If China were to initiate limited nuclear strikes, especially against US military targets or allied territories in the Indo-Pacific, the US would face a critical decision point. The study’s tabletop exercises (TTXs) indicate that US decision-makers might struggle to respond uniformly to such provocations. Some might advocate for a proportional nuclear response, while others could argue that US interests in Taiwan do not justify the risks of further nuclear escalation .

  • The military exercises suggested that China had advantages, with numerous American military targets in Asia, including naval assets and facilities.
  • The American team faced difficulties, as many suitable targets for retaliation were on the Chinese mainland, raising the risk of escalating to full-scale nuclear war.
  • America lacked the necessary weapons to strike lower-risk targets, such as warships and Chinese bases in the South China Sea.
  • America’s most advanced non-nuclear missiles would be depleted by day 45 of the conflict.
  • Unlike Russia, the US no longer has nuclear-tipped anti-ship missiles, limiting its options.
  • A new submarine-launched nuclear cruise missile is planned for the 2030s, but its use for deterrence would reveal submarine locations and strain naval resources.

The role of allies and global impact
Another critical factor in a US-China nuclear conflict is the role of US allies in the region.
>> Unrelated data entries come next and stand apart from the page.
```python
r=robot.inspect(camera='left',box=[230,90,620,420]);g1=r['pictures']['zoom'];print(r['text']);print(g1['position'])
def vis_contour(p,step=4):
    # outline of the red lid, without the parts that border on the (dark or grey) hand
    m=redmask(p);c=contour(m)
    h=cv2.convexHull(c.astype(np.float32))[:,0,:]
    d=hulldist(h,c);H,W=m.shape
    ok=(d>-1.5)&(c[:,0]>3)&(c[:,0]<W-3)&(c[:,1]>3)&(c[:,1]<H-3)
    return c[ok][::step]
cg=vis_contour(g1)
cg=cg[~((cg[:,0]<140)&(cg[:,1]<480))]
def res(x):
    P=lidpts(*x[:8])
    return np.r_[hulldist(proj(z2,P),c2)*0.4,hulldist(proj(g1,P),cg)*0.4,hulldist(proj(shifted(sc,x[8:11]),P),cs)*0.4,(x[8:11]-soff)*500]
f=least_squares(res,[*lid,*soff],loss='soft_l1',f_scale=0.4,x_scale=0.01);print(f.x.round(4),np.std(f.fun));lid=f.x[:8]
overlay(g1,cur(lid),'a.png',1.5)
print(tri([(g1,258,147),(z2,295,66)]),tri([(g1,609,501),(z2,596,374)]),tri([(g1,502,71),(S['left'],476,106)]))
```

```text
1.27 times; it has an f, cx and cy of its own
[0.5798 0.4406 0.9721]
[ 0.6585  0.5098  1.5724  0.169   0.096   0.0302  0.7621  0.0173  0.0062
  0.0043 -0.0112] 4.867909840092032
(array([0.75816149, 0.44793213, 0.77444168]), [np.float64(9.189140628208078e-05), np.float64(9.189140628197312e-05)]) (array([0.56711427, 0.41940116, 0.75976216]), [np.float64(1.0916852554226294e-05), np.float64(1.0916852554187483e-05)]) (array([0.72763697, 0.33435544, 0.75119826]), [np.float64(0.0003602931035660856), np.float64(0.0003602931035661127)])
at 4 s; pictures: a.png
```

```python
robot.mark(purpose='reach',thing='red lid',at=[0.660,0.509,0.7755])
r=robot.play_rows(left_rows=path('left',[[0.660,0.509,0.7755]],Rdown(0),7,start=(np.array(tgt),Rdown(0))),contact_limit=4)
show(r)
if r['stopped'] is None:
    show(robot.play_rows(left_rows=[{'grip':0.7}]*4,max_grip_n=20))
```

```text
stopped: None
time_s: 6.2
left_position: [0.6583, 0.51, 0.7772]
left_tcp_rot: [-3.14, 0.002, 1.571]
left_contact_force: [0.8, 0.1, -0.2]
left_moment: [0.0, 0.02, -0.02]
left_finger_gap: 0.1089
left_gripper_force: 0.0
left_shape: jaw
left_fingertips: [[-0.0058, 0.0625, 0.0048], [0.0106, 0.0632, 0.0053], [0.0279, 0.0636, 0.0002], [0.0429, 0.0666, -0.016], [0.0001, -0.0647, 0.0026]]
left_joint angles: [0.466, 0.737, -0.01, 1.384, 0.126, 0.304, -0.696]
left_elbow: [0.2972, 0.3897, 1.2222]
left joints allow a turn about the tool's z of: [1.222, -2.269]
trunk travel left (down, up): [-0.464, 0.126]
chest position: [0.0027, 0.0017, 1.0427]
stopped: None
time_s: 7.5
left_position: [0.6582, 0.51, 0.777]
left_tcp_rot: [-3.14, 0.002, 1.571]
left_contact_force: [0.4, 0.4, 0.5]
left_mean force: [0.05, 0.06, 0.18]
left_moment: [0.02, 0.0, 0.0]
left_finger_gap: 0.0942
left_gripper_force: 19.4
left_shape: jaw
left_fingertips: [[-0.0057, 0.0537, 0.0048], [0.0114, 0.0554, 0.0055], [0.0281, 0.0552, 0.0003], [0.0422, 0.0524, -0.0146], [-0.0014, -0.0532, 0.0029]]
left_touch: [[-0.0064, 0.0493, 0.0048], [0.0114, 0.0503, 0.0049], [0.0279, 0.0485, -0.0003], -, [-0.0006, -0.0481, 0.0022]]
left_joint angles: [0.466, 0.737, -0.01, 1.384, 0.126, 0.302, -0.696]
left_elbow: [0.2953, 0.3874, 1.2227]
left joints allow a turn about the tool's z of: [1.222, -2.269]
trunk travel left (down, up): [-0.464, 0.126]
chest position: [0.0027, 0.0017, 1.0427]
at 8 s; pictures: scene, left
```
The study notes that China could use nuclear coercion against US allies, such as Japan or Australia, to weaken the US alliance network and strain its extended deterrence commitments. Such actions would not only challenge US resolve but also potentially fragment the alliance, making it more difficult for the US to maintain a unified front against Chinese aggression .
The global impact of a nuclear war between the US and China would be catastrophic, with consequences far beyond the immediate destruction caused by nuclear weapons. Economically, politically, and environmentally, the effects would be felt worldwide, making the very concept of “winning” in such a conflict meaningless.
“The political ramifications of nonstrategic nuclear use are highly variable and unpredictable. While there is a clear operational utility to nuclear arms, their political impacts are far less certain, resulting in a wide range of different beliefs within the expert community,” the report notes.
Key findings and recommendations
The report concludes with several key findings and recommendations for US policymakers:

  • Educate senior US decision-makers: The report stresses the need for US leaders to understand the logic behind theater nuclear use and the limitations of current US responses. It recommends a high-level study group to explore these issues and develop strategies for addressing them.
  • Pursue dialogue with China: Despite the challenges, the report advocates for continued dialogue and confidence-building measures with China to manage the risks of nuclear escalation.
  • Strengthen alliances: The report highlights the importance of US alliances in the Indo-Pacific and the need for detailed planning with key allies like Japan and Australia to prepare for potential nuclear coercion by China.
  • Improve US nuclear and conventional capabilities: The report calls for the United States to fully integrate nuclear considerations into its planning and exercises and to develop new capabilities that can effectively respond to nuclear coercion in a protracted conflict.
  • Consider expanding theater nuclear capabilities: The report suggests that the United States may need to develop new theater nuclear weapons, such as nuclear-tipped anti-ship missiles, to enhance its ability to manage nuclear escalation in the Indo-Pacific.